The 2019 crop season also produced data for 30 advanced lines containing a combination of the 1HL, 3HL and 4HL resistance genetics. The combination of these genes was associated with:

  • reduced kernel loss by an average of 32.8 per cent at Narrabri, 47.8 per cent at Tosari and 32.5 per cent at Merredin (with an average of 37.7 per cent);
  • reduced stem browning by an average 52.2 per cent at Narrabri and 49.8 per cent at Tosari; and
  • kernel yields of the top lines were competitive (or even higher) than the commercial control varieties under both the non-inoculated and inoculated conditions.

“The top two lines containing three sources of crown rot resistance have been provided to breeders,” Dr Liu says.
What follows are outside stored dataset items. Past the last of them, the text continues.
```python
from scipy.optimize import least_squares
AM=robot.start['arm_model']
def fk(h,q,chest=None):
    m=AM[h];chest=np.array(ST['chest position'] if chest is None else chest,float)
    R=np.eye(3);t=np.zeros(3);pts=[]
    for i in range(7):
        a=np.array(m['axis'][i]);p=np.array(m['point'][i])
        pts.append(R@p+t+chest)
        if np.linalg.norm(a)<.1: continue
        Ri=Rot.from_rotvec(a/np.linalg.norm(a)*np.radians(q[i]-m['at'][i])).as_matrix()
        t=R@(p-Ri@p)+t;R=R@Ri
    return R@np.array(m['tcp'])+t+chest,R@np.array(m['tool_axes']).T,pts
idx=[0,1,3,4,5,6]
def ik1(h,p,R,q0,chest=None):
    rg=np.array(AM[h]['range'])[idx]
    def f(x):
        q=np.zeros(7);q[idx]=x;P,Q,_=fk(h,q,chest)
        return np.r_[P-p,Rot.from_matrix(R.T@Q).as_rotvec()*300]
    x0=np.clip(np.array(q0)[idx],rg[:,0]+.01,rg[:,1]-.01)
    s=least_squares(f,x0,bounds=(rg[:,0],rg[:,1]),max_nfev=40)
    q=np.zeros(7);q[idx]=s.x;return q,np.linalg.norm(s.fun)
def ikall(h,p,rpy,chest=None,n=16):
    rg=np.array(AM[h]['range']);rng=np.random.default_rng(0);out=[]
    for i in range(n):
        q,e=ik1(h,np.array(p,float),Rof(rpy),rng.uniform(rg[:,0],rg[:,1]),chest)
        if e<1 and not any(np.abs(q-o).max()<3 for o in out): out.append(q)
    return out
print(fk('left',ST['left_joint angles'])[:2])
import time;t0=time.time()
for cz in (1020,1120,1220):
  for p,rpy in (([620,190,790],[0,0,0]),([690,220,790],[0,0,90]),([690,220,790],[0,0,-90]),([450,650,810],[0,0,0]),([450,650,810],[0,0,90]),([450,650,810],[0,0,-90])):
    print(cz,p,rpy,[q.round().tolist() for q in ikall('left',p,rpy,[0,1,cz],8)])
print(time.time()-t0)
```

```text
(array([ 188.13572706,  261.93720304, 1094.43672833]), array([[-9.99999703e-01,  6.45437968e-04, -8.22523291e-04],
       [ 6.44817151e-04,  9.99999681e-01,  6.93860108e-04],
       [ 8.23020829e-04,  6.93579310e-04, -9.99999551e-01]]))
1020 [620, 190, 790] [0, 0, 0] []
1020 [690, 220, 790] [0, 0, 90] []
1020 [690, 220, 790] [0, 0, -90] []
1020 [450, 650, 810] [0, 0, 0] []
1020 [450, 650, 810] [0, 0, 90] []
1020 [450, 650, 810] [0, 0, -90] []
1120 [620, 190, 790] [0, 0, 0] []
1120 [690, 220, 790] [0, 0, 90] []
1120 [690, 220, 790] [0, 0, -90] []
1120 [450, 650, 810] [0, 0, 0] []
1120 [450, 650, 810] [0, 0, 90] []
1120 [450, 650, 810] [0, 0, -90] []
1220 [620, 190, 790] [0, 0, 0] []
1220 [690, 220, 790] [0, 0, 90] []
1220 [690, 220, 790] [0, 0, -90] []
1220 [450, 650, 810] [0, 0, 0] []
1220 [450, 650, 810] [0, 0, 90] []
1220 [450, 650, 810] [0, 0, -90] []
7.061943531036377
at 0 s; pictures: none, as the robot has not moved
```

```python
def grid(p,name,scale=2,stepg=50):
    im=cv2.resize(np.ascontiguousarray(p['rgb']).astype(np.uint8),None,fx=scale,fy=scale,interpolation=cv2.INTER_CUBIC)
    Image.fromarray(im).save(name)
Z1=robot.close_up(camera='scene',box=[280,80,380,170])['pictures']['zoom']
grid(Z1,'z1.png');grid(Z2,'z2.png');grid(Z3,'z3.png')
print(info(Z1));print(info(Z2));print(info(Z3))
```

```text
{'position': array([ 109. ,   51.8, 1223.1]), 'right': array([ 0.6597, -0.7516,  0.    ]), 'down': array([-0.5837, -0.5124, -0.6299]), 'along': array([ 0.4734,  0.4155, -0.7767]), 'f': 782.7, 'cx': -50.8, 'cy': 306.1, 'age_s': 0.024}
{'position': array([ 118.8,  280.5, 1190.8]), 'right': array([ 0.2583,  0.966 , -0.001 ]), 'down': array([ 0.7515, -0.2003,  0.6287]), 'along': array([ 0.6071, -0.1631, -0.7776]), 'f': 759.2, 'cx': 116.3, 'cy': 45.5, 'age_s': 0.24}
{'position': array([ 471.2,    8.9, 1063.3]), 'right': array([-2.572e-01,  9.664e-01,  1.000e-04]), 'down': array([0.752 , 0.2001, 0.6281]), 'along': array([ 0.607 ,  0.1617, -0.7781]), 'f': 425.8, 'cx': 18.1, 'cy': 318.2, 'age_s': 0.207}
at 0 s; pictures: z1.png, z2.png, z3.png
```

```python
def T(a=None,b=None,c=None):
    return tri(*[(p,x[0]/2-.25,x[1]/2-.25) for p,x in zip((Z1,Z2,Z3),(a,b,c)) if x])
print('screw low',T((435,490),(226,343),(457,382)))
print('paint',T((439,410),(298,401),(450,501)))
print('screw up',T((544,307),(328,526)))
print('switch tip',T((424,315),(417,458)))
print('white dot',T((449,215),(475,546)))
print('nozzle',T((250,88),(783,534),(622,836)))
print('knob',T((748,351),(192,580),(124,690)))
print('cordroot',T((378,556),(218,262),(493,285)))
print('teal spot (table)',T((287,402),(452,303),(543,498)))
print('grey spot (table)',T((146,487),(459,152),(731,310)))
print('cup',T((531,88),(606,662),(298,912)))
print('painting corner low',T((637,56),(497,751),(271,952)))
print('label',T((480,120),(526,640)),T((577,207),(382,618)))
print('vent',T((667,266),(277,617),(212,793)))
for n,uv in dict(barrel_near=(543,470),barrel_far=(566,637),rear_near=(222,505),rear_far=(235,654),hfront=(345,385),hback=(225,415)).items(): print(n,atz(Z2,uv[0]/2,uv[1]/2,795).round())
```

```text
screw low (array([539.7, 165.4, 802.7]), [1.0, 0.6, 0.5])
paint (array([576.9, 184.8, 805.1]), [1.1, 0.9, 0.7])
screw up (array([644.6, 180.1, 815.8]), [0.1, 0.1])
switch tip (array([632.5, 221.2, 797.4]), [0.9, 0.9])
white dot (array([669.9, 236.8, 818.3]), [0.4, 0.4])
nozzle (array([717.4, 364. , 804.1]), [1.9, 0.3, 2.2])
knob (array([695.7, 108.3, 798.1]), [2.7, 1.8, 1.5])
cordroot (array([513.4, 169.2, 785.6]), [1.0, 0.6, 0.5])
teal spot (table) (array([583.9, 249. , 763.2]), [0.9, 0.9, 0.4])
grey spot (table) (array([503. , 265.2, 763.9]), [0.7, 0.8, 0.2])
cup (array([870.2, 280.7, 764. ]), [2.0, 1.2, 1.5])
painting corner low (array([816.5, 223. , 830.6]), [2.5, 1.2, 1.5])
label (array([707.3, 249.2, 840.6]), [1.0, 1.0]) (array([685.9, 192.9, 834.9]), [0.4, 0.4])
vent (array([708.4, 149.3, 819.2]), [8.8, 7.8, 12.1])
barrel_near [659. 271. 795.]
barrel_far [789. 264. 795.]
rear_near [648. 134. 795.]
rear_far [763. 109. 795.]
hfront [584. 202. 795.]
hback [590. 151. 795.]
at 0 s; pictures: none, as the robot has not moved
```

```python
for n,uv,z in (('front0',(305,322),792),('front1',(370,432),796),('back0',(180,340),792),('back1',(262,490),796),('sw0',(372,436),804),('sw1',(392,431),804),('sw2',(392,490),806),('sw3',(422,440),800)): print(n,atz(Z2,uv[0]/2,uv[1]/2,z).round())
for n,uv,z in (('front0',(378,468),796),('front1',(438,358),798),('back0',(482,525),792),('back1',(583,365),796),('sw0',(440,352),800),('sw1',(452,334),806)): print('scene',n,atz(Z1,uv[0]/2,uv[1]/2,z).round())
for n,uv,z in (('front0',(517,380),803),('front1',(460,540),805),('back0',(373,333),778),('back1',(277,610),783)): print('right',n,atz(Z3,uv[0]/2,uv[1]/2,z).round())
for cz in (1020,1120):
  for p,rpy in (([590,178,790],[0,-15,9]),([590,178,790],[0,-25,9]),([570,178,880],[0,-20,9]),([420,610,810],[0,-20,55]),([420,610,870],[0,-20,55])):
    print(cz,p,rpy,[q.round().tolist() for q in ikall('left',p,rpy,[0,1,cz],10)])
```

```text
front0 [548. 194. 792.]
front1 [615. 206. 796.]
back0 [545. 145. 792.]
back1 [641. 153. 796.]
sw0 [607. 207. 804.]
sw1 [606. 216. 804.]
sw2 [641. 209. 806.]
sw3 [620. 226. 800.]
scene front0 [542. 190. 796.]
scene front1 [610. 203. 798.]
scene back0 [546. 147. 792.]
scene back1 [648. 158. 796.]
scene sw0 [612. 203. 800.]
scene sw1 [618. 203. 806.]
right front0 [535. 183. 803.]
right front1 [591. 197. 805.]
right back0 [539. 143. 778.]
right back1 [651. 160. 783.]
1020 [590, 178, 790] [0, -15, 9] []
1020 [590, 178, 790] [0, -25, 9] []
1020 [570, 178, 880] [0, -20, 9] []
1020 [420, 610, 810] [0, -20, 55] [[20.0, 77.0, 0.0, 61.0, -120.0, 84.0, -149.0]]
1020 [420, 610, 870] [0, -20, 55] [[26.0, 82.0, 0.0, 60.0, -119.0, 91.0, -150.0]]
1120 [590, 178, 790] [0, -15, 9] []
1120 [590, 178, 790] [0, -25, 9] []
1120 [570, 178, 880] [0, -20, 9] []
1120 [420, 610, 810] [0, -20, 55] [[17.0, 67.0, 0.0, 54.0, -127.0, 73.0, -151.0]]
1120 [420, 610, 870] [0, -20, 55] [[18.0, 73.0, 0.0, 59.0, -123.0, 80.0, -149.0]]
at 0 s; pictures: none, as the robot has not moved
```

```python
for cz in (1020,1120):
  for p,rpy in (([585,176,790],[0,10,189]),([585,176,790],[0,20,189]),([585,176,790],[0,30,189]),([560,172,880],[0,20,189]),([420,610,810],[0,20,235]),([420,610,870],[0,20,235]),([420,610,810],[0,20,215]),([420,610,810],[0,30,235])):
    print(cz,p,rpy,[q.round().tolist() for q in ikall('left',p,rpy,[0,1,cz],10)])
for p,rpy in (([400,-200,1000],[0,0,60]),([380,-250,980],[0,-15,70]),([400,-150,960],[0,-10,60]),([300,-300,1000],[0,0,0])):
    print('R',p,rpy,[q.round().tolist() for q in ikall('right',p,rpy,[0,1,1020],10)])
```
Efforts to combine four sources of resistance are under way and are targeting elite Australian barley lines such as Commander, Fleet, Flinders, Baudin and Franklin.

“Barley is known to show more severe crown rot symptoms and accumulate higher concentrations of Fusarium mycelium at every stage of crown infection compared to other cereals, including wheat,” Dr Liu says.

“With genetic resistance identified as the best strategy for controlling this disease, we want to ensure that the material we develop is ideally suited for uptake into breeding programs, including through the use of diagnostic markers to aid selection.”